This is probably the first thing you have heard of (/going to hear). Service workers (by those, who have heard of them, at least), are mostly known for being a replacement for AppCache, and bringing offline support for web applications. Some developers tend to respond to this by "we already have AppCache and it works all right", but truth is, several quirks and footguns await for those who dare to try to enhance their app with offline support by using AppCache. The declarative manifest file might also seem easier to handle, but the lack of flexibility that stems from this declarative nature makes it pretty hard to accomplish more complicated offline functionality. Service workers come in at this point, providing a lot of key basic principles (some of them just being specced, either as part of the specification (Cache API), or outside of it (Fetch, URL, Storage API)). These key princibles/building blocks and their well-defined interactions make it possible for web developers to expand on the platform-provided functionalities to their own liking, accomplishing their own needs.
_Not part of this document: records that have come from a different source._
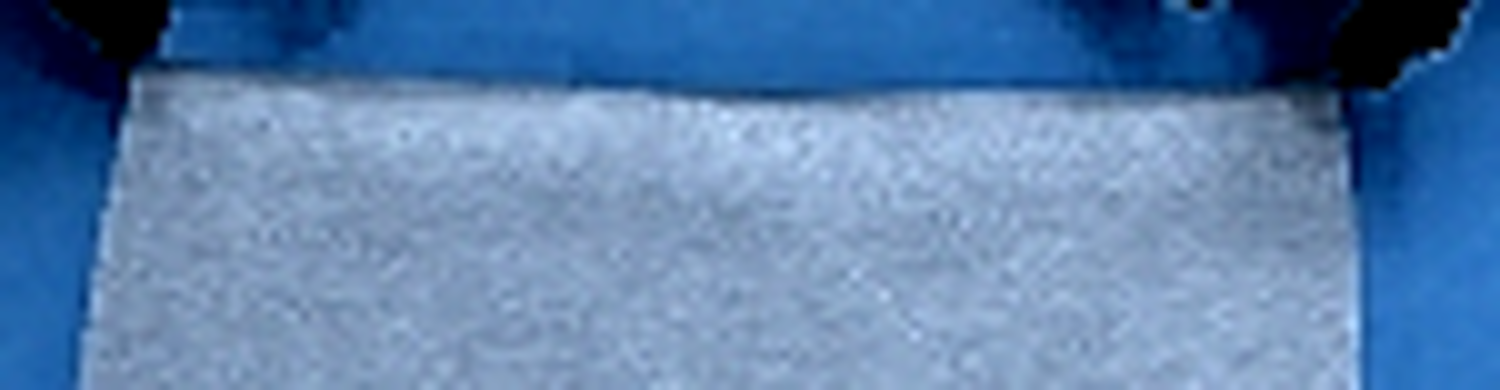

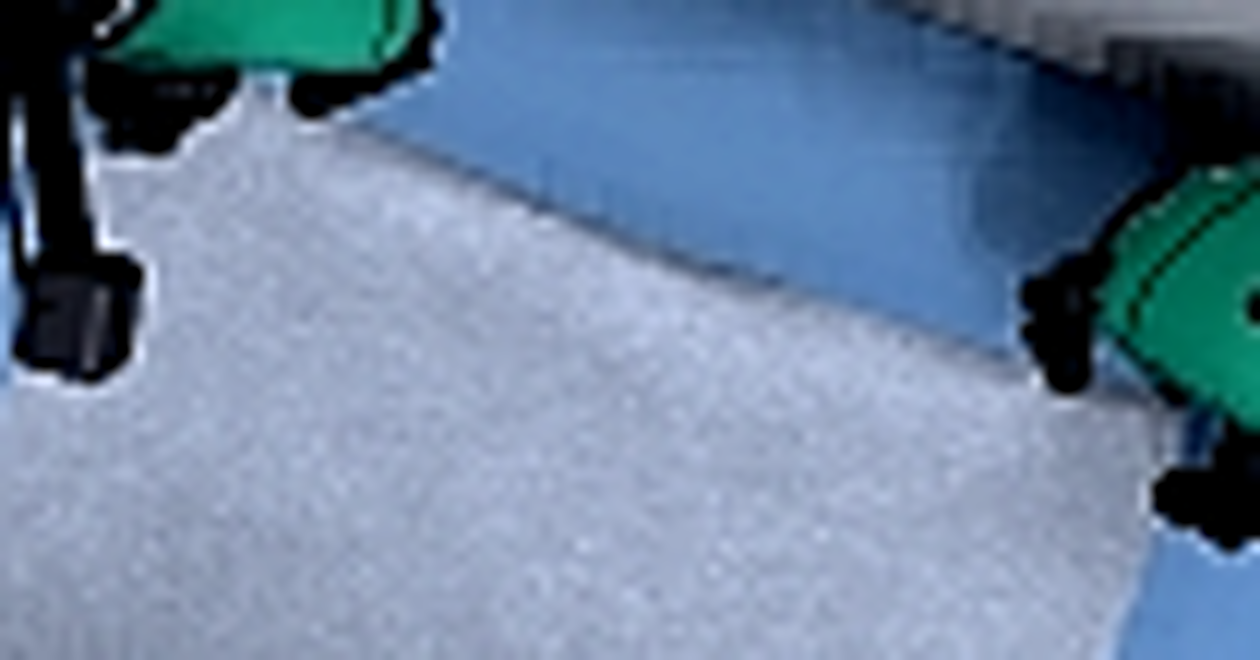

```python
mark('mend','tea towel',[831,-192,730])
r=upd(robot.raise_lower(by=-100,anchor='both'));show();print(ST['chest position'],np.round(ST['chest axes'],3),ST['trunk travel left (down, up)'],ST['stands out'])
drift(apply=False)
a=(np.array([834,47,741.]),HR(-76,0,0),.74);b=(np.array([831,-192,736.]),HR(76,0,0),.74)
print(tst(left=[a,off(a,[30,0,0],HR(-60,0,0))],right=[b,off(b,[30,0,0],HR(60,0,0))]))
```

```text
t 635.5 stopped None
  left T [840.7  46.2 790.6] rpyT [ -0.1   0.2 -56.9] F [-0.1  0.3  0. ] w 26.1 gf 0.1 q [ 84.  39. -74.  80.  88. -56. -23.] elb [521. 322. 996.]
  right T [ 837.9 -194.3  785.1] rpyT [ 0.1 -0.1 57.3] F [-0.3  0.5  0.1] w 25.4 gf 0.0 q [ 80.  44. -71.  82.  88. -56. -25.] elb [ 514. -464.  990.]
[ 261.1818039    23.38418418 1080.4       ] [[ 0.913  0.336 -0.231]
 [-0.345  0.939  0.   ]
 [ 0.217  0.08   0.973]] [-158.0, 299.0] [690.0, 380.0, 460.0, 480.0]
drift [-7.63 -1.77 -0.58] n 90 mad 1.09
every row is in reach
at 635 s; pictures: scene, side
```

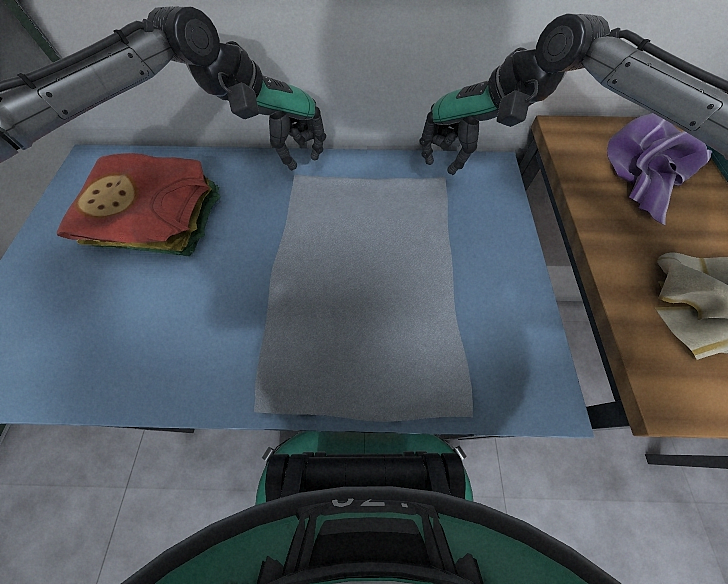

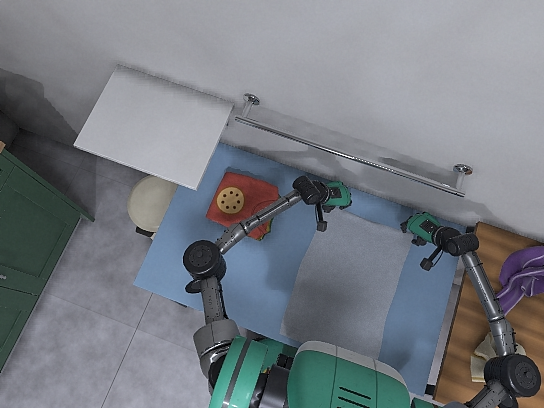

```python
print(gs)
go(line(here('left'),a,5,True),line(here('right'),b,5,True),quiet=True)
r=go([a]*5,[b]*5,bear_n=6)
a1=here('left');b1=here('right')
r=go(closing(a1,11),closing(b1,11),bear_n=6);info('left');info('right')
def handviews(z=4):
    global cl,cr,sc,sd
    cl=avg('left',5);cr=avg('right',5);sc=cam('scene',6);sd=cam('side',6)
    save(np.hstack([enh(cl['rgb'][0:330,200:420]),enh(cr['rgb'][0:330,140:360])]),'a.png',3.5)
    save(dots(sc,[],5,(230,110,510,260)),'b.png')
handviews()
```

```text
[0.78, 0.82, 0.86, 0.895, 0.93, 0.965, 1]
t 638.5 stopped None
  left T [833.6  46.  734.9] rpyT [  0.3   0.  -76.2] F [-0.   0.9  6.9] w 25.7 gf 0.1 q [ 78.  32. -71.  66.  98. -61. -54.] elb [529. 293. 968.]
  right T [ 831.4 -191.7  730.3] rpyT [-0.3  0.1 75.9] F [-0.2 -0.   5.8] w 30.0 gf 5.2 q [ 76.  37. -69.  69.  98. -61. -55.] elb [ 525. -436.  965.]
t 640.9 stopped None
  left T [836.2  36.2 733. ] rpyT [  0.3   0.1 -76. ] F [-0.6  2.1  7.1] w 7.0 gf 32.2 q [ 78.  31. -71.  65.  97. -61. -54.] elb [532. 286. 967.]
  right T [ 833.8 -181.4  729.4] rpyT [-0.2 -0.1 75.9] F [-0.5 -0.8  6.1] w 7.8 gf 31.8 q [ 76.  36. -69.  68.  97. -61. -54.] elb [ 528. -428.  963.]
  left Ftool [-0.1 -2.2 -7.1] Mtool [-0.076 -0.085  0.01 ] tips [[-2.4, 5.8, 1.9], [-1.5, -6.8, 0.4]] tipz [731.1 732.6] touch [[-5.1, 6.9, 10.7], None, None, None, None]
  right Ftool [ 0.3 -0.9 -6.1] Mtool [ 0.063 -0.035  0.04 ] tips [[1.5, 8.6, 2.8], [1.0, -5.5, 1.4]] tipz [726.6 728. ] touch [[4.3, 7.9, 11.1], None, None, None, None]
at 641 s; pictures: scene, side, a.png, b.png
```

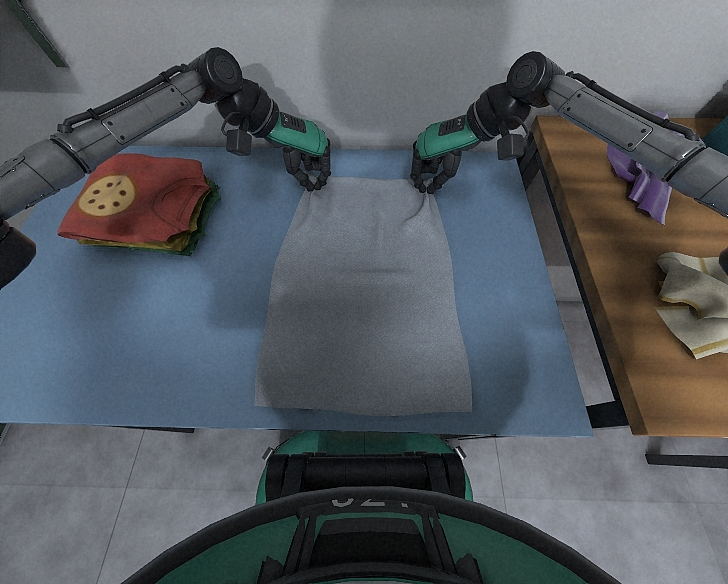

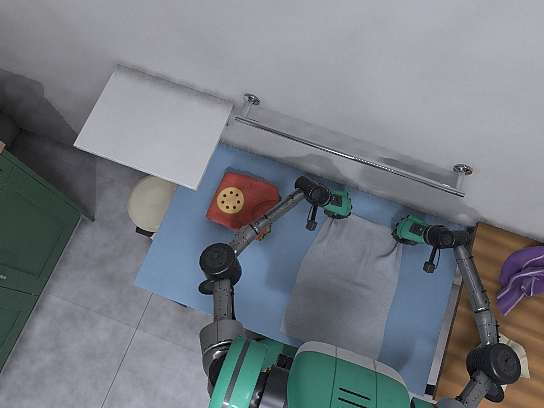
Even if your webapp doesn't need offline functionality (it's based around a service, so it needs to be online to be useful - a bit more on this later), you might still benefit from having a service worker. Just as you'd benefit from a properly set-up AppCache manifest, or even properly set up caching headers, you could use service workers to enhance your application's performance, user experience. Caching assets, precaching predictable pages/paths, offlining data and providing local "autocomplete" results and cached older feed entries until networked API requests complete are all improving the real and percieved performance of your application, both being incredibly important from your prospective user's viewpoint. Through smart caching, moving computation to the client side, prediction and other methods it is not only your user's experience you are improving on -- but you are saving network bandwith, server load and on the long run improving user experience (due to improved responsiveness of the less burdened server ecosystem) by spending less.
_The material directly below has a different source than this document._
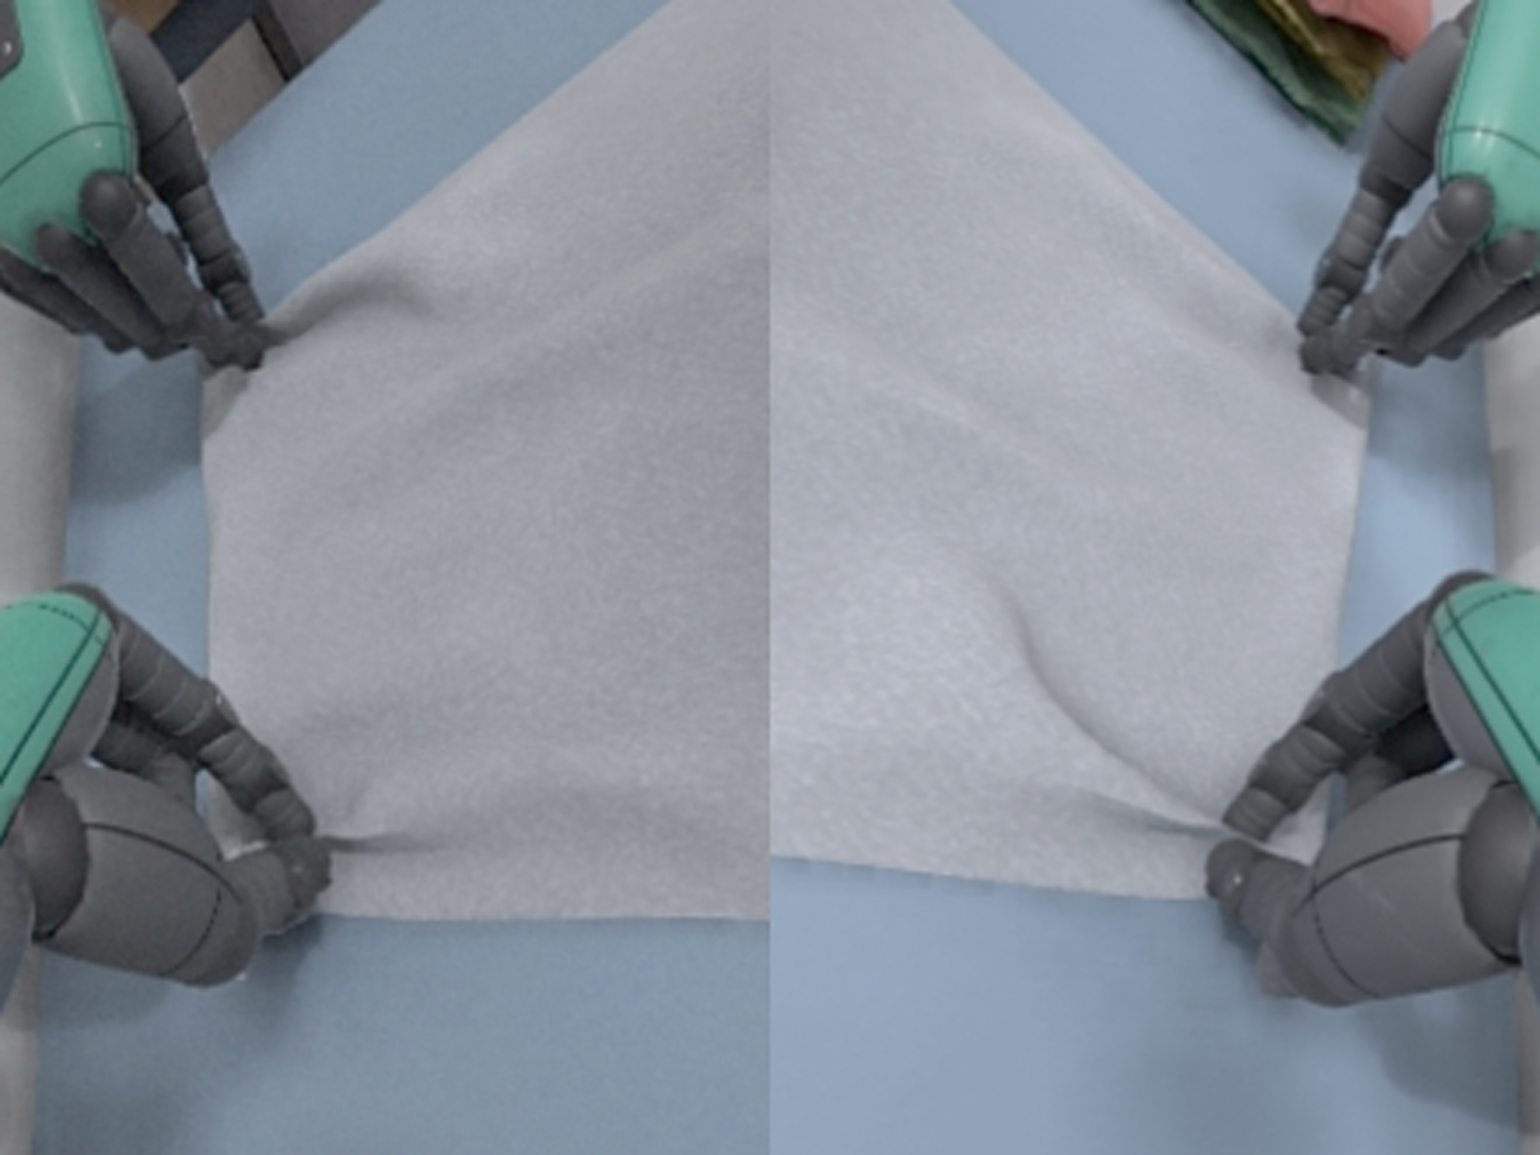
What does offline mean? Operator's network being down due to hailstorm? Hiking at Mount Etna? Flying above the Antarctica in a wingsuit? Well offline could be caused by anything. Large metallic structures, overloaded networks, underground, bad reception... What's even worse is being "barely online". Crappy internet - as said by Matthew Inman of The Oatmeal - is way-way-way worse than no internet. You are seemingly online, but your phone can not send. Your e-mail ends up unsent, your tweet garbled, your photo half-uploaded. Apps mostly handle these situations, but webapps just tend to beachball endlessly in a never-ending throbber you can not even cancel, unless realoading the page, which then, of course will get rid of all the formdata you painstakingly just typed. ARGH. Yes, it's frustrating - that's exactly why you should make your (web)apps offline first? Writing a tweet? Save it! Save it often. Send it when there is (good) connection. Posting an image? Save it. Did it fail to upload? Try it again later a few times, maybe it was just an intermittent interruption in the network.
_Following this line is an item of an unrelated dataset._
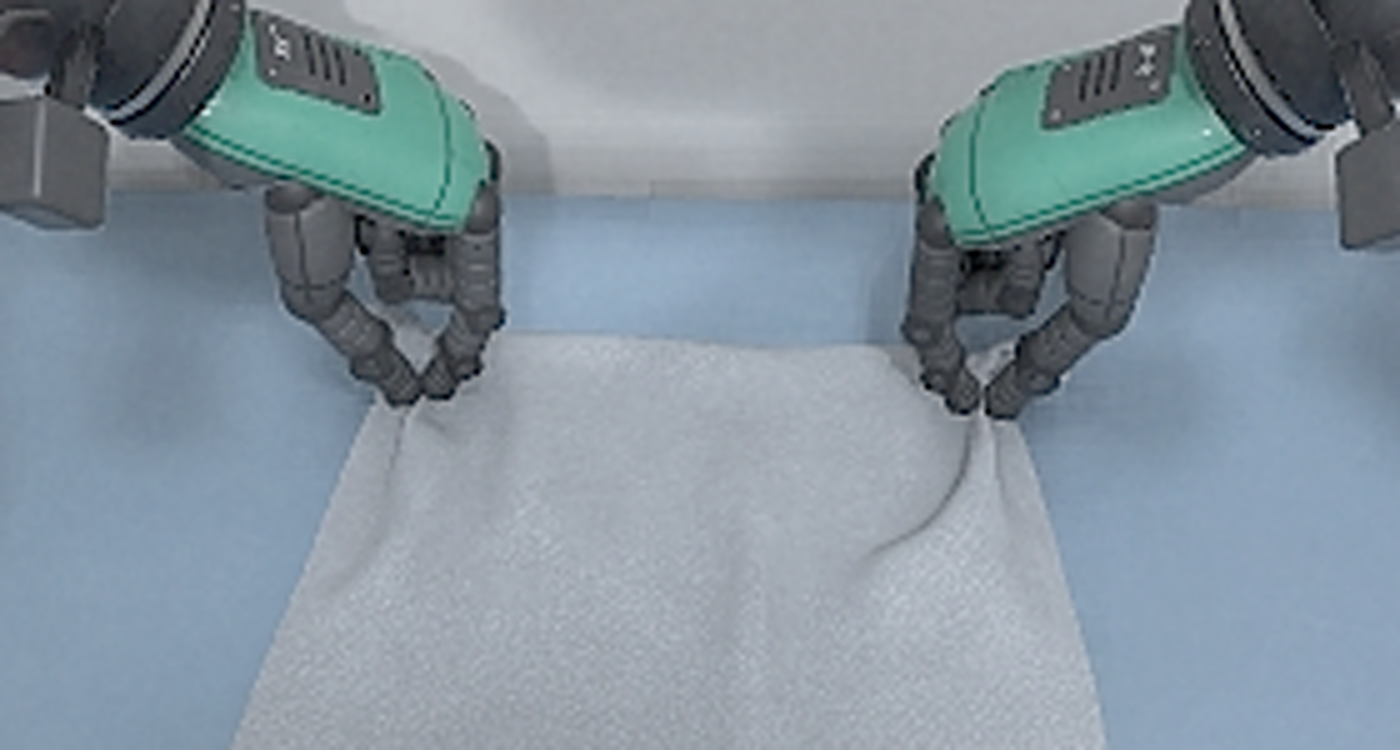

The Background Sync API lets you do all those above which are implemented in (better) proprietary apps: it provides you with the primitives to easily store data until it could be delivered, also serves as an inbox for your incoming data. Data inbox/outboxes are synchronized on select intervals automatically, request from the user or to a server-sent event (generally, a Push message). All the primitives are created to make sure no data loss could occur.
Network information transfer is hard. You could keep a connection open, and poll a server, but that's going to have adverse effects on your battery life and dataplan. Push Notifications help you receive timely events from your server, "pings", that new information is at your service. You could then respond by showing pop-up notifications, or starting a new data sync, keeping your webapp (and its user) up to date.
Whether it is polyfilling future web platform features (see the workshop on creating your on service worker!), emulating remote APIs, optimizing application load, rendering and localization like Firefox OS does or Geofencing (which is a new experimental spec, based on service workers) -- service workers are just laying the groundwork. They are scriptable proxies, a "bedrock API", exposing the "magic" behind your daily browsing (network fetches, caching...). A primitive you could use to "roll your own" solution. Of course, "with great power comes great responsibility" - spec authors and browser implementors try very make sure nothing could go wrong, and the API could not be abused, but you should take care and use these powerful tools responsibly.
Service workers are a new and experimental technology. But it's already shipping in some browsers (Chrome has some of the API since early 2015 shipping in stable). That also means the feature is unavailable for a lot of the users who are going to use your webapp or website. You should provide fallbacks for these users -- even so, you should build for these users, and provide SW-based functionalities to users who could take it, so nobody is left behind or staring to a white blank window. Make sure you do feature detection, and not browser sniffing to decide who to provide the enhanced experience with, so new browsers joining in the future could automagically have the new experience from day one of their release! Service workers are also unstable. That means, even if you use them, be prepared that sometime they could break, or change in ways you haven't accepted. Breaking could not really be circumvented, young volatile APIs tend to be a bit on the brittle side of the spectrum. Be prepared. Also, follow the specification, as it could change in ways that require you to modify the application. These breaking changes are rare, but certainly not non-existent.